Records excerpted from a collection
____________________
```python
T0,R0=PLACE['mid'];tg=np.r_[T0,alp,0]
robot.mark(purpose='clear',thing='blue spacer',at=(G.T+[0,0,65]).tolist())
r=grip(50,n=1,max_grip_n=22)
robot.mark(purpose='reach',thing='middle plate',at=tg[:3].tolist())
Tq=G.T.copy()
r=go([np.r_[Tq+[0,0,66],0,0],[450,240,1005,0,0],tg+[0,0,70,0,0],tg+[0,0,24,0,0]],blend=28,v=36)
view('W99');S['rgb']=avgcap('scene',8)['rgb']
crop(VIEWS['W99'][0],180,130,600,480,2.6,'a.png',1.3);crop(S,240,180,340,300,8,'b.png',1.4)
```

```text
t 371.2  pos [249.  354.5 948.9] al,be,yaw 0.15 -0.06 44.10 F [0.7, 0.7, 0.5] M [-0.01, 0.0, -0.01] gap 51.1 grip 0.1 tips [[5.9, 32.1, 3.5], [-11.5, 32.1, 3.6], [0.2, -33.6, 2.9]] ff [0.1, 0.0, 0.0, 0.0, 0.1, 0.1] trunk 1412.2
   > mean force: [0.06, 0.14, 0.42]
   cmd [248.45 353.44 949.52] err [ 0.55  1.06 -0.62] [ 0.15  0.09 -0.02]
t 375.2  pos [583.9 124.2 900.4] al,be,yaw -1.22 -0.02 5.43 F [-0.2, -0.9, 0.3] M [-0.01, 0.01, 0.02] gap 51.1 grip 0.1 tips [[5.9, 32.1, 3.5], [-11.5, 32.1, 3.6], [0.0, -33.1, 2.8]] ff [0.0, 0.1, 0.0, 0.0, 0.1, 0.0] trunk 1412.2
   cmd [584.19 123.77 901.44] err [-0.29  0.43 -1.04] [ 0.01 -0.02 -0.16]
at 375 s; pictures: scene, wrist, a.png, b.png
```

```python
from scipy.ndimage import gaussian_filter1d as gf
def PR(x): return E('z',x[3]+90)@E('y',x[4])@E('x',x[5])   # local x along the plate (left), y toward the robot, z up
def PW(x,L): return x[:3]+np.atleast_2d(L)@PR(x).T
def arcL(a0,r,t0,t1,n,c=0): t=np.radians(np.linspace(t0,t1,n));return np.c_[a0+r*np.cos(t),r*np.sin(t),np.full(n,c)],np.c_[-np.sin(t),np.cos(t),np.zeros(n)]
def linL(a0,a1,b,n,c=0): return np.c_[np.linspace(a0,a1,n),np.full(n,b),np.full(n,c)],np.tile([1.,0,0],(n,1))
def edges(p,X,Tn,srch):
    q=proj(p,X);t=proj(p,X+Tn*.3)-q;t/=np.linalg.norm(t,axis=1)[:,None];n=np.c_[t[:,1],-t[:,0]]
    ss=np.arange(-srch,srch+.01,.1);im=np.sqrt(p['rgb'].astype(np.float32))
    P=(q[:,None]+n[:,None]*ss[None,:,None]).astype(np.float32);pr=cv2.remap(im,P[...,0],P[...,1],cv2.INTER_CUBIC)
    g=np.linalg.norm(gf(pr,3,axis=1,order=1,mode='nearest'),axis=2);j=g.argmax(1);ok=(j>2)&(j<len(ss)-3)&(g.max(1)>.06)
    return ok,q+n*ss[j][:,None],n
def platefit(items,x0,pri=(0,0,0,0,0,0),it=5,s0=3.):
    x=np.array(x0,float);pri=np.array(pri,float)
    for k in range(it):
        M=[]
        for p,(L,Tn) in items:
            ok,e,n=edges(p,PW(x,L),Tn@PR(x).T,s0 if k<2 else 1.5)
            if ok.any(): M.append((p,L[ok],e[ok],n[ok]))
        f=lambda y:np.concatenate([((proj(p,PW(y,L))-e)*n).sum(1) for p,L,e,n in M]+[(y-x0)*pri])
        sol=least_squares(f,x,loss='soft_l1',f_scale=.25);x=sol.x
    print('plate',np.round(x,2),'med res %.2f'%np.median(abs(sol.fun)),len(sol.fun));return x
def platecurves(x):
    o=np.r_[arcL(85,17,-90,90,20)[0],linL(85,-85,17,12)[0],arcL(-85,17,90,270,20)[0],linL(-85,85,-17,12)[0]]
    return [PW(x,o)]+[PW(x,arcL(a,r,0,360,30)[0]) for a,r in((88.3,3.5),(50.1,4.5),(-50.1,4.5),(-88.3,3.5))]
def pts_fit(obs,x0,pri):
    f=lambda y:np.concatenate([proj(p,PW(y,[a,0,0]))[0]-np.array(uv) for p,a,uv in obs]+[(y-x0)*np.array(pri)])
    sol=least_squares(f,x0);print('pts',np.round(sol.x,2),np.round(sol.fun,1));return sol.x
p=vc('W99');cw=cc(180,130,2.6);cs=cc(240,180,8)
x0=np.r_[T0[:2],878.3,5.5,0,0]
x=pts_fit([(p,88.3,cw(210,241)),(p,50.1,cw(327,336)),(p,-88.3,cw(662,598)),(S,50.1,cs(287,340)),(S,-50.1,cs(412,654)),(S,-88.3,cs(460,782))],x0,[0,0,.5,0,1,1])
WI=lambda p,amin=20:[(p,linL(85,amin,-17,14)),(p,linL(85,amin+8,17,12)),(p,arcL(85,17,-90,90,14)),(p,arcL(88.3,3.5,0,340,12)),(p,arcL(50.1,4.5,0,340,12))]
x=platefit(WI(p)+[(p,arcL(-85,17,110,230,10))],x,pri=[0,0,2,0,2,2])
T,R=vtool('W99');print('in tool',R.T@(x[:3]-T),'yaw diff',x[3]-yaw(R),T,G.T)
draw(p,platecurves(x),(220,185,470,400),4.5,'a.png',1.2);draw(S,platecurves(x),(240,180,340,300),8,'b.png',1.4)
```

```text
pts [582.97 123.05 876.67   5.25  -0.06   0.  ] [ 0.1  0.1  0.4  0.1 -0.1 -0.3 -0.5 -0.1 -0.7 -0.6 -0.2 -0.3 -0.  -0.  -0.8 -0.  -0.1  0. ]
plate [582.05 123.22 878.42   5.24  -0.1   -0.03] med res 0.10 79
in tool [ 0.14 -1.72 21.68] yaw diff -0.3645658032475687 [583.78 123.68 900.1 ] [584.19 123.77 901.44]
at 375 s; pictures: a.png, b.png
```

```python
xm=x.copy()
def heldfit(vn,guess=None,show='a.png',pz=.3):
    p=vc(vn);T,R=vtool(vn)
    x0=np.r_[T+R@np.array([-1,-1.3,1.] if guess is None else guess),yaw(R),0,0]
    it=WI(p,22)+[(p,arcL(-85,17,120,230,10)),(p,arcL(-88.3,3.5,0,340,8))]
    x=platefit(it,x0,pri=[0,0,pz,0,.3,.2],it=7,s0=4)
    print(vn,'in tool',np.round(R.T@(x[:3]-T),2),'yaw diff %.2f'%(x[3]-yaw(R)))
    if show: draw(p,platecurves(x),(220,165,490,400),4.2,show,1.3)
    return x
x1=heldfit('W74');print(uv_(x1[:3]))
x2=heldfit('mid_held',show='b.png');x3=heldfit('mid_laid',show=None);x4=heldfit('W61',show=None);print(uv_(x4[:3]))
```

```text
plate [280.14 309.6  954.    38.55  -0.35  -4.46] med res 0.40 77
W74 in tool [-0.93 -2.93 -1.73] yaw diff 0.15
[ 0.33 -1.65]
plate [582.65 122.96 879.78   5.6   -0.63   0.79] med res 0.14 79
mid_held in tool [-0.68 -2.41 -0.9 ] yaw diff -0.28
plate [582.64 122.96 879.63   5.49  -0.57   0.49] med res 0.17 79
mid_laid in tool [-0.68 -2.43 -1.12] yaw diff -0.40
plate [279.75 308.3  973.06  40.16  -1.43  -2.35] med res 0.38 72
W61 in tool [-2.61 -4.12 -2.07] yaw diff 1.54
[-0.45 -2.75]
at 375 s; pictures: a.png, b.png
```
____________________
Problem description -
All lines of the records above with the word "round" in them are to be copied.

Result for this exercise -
    print('plate',np.round(x,2),'med res %.2f'%np.median(abs(sol.fun)),len(sol.fun));return x
    sol=least_squares(f,x0);print('pts',np.round(sol.x,2),np.round(sol.fun,1));return sol.x
    print(vn,'in tool',np.round(R.T@(x[:3]-T),2),'yaw diff %.2f'%(x[3]-yaw(R)))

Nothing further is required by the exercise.